Altius Memorial Hospital

Mazsea, Hatemoor

23 Februari 2157

02.55 NPM

Rachel berdiri termenung di sebelah brankar tempat Niels terbaring tak sadarkan diri. Matanya menatap Niels penuh tanda tanya, menduga bahwa pria itu tidak sekedar pingsan karena fisiknya yang lelah sebagaimana yang dikatakan dokter spesialis yang menanganinya.
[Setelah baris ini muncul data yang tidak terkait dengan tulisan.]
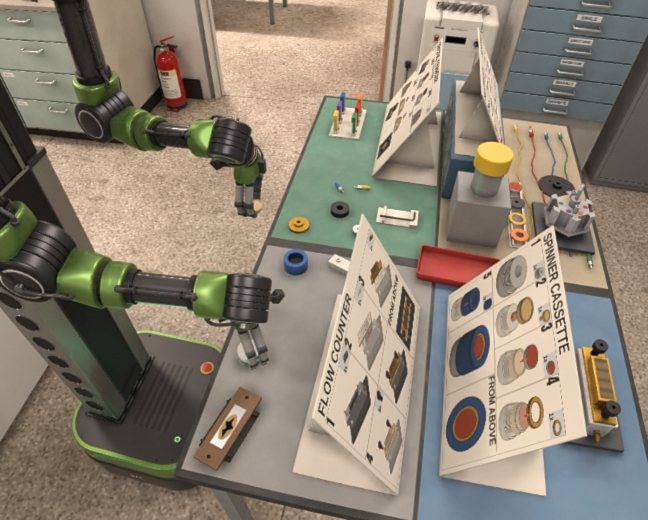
Memang dokter mengatakan Niels perlu menjalani pemeriksaan lebih lanjut, dan Rachel yang mengaku sebagai wali dari Niels telah menyetujuinya. Namun, tetap saja, Rachel tak bisa berhenti khawatir, meskipun fasilitas medis terbaik telah ia berikan cuma-cuma untuk Niels.

Orang-orang mungkin akan menilainya berlebihan dengan membayar rumah sakit dan pengobatan kelas VVIP+ hanya untuk seseorang yang pingsan karena kelelahan. Tetapi Rachel tidak berpikir bahwa pingsannya Niels adalah karena hal remeh. Pasti ada sesuatu, pikirnya yang selalu kritis.
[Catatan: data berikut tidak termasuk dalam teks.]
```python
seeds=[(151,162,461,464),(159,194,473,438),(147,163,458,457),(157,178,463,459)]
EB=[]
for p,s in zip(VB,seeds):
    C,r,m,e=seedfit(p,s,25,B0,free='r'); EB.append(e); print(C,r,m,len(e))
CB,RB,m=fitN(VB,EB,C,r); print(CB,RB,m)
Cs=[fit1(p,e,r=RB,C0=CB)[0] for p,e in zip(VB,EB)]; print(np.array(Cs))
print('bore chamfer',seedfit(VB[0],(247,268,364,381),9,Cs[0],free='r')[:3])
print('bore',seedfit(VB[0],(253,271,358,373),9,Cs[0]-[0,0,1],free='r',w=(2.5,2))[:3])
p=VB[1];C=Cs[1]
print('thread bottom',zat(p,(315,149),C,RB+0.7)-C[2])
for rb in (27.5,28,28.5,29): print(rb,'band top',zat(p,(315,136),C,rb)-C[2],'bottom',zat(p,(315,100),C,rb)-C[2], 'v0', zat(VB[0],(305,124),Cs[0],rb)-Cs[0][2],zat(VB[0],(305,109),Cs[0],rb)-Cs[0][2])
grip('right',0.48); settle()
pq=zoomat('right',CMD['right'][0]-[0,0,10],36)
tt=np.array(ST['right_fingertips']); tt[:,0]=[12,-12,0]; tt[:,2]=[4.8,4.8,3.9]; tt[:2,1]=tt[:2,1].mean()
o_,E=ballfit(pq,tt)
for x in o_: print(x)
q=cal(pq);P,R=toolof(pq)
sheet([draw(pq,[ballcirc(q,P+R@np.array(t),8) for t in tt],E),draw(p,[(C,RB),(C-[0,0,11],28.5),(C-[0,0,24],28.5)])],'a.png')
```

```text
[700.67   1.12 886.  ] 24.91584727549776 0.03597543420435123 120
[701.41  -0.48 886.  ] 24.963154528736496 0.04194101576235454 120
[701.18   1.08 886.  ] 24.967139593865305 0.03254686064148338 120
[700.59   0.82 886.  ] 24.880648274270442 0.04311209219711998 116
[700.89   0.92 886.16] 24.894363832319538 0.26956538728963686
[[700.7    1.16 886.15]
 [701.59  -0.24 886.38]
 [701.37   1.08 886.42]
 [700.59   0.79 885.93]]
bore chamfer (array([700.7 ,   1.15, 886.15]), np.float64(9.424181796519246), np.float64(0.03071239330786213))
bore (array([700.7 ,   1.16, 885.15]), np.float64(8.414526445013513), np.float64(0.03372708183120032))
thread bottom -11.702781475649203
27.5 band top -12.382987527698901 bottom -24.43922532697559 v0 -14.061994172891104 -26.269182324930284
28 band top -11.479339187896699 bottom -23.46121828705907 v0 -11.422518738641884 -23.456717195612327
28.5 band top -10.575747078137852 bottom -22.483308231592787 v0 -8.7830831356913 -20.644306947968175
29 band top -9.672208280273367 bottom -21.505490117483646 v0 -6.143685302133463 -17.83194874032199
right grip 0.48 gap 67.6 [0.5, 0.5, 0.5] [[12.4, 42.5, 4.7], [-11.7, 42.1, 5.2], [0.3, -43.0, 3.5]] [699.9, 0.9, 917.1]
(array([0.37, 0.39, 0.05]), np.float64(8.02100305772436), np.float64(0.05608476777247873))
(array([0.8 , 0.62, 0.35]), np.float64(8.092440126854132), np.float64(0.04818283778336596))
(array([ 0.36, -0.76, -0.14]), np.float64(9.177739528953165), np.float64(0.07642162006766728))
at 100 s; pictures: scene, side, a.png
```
Rachel menghela, menaikkan selimut Niels telaten, memastikan pria itu tidak akan kedinginan. "Aku pergi dulu, Niels. Isabela akan datang," bisiknya di dekat telinga Niels. "Lekaslah sadar dan aku akan mengunjungimu segera setelahnya," lanjutnya.

Oh, Rachel benar-benar dramatis.

Baru saja ia hendak melangkah keluar, seorang gadis tampak berlarian, membuka pintu ruang rawat Niels tergesa.

Ah, itu dia, Isabela.

"Rachel!"

Rachel tersentak kaget. Isabela, gadis itu memeluknya tiba-tiba, membuat Rachel sedikit tidak nyaman karena tidak terbiasa.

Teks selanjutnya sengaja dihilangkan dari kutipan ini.